Les acteurs engagés dans de tels projets peuvent se retrouver prisonniers d’un montage impitoyable, d’un reformatage du récit hors de leur contrôle et parfois coupés des phases clefs, comme les reshoots. Ceci influence inévitablement :
Ce contexte met en lumière une autre facette du fiasco : l’investissement émotionnel et professionnel dans un projet hollywoodien, parfois balayé par des forces qui dépassent largement la sphère artistique. Une dynamique que ni les talents, ni les spectateurs ne maîtrisent pleinement.
L’adaptation des jeux vidéo à l’écran a longtemps été le terrain de tous les déboires. Souvent taxée de déconnexion entre le public et la forme narrative, cette filière reste en recherche constante d’un équilibre que peu réussissent à trouver. Borderlands illustre à sa manière les difficultés récurrentes :
À l’opposé, certains projets ambitieux avortés témoignent de la difficulté à croiser vision artistique et viabilité économique dans ce domaine. Borderlands, par ses errances, rappelle que le chemin vers une adaptation réussie est toujours semé d’embûches.
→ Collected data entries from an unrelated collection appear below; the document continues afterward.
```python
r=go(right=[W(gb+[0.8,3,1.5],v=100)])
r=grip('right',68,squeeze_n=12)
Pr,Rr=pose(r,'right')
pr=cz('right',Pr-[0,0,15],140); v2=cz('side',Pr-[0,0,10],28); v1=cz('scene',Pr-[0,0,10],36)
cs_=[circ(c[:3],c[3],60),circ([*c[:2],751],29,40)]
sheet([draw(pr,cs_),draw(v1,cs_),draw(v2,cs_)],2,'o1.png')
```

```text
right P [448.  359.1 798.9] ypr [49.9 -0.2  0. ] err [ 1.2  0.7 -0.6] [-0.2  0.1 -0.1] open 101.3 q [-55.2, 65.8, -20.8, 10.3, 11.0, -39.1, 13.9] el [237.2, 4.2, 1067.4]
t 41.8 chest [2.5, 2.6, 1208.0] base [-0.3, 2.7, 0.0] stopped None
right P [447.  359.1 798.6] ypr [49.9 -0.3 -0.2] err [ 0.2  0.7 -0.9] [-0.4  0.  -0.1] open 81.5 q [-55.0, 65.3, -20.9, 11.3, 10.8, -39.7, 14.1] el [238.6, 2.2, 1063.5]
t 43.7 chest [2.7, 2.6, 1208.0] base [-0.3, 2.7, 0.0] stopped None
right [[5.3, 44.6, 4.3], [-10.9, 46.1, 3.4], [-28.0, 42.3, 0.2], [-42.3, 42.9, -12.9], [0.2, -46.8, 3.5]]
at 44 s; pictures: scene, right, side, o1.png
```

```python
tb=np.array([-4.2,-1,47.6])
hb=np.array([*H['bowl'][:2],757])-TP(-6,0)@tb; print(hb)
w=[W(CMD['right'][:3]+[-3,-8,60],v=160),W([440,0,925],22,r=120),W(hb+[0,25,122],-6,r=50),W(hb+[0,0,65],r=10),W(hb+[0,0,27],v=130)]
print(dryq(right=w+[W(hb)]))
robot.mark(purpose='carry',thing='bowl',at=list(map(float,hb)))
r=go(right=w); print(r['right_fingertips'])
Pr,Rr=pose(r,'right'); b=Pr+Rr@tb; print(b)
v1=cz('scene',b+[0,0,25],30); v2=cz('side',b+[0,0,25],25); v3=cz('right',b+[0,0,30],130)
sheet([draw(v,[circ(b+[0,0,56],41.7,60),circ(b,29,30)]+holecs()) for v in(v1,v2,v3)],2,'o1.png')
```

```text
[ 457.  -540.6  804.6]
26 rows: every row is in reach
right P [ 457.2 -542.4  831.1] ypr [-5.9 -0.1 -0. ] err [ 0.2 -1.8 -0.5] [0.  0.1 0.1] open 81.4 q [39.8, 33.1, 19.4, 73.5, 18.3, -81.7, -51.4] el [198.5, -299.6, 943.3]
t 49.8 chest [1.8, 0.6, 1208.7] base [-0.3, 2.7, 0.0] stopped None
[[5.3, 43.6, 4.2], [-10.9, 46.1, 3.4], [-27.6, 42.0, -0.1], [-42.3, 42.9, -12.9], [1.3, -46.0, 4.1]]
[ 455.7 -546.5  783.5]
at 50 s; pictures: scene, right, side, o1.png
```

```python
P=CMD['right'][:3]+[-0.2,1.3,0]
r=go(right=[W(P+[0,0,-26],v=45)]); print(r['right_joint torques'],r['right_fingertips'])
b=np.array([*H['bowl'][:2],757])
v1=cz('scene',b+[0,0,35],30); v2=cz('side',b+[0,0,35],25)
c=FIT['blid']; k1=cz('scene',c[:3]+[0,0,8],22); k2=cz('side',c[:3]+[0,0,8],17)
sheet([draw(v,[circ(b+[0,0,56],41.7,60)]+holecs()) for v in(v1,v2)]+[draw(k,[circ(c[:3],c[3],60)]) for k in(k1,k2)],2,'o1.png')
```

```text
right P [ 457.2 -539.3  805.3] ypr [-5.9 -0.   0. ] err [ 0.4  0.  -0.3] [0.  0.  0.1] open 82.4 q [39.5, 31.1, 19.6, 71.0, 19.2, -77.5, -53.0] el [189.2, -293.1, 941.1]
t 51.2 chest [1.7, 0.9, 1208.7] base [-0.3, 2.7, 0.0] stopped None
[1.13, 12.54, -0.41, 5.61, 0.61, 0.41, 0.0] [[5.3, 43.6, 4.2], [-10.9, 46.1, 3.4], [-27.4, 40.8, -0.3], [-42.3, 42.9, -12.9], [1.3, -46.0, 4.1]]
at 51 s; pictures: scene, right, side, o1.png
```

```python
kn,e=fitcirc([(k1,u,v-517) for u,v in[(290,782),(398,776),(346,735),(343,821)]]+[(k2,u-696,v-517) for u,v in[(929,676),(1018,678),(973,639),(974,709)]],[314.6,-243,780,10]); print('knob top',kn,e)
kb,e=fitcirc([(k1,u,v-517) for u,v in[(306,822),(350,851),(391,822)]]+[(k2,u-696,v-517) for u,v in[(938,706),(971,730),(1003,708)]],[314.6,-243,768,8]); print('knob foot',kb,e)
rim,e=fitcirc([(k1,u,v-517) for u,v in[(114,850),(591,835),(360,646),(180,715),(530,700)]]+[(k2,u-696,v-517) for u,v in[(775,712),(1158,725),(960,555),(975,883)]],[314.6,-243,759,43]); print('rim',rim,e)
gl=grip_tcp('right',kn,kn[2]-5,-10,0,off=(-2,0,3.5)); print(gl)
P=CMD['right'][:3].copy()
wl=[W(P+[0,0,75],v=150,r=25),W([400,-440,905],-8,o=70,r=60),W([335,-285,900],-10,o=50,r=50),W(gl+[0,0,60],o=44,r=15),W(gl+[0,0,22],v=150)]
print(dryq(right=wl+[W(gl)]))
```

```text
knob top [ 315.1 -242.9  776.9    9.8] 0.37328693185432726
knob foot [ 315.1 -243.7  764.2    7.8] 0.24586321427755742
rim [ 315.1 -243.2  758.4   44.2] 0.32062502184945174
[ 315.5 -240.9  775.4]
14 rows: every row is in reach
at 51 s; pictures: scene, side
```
Dans le secteur du cinéma, chaque production porte les stigmates de son échec ou de son succès jusque dans les stratégies stratégiques des studios. Pour Lionsgate, déjà à la peine avec plusieurs titres de 2024, Borderlands marque un point d’inflexion inquiétant. Au-delà des pertes économiques immédiates, le studio doit composer avec :
Cette situation est symptomatique d’une industrie où chaque faux-pas se paie cher et où la course au blockbuster ne laisse que peu de place à l’erreur. Borderlands devient un cas d’école pour les futures productions qui devront mieux intégrer des modèles de travail adaptés en contexte post-COVID.
Enfin, ce sont les leçons profondes que cet échec impose qui retiennent l’attention des experts et observateurs. Plusieurs enseignements récurrents émergent des confidences d’Eli Roth et des analyses au fil des mois :
Ainsi, tout en restant prudent sur le futur des adaptations de jeux vidéo — domaine historiquement sinueux — Borderlands ouvre une voie d’introspection nécessaire pour Hollywood. La quête d’un équilibre entre technologie, vision et contrainte économique sera sans doute l’enjeu principal des prochaines années, comme sait le rappeler la trajectoire passée du cinéma post-apocalyptique réussi.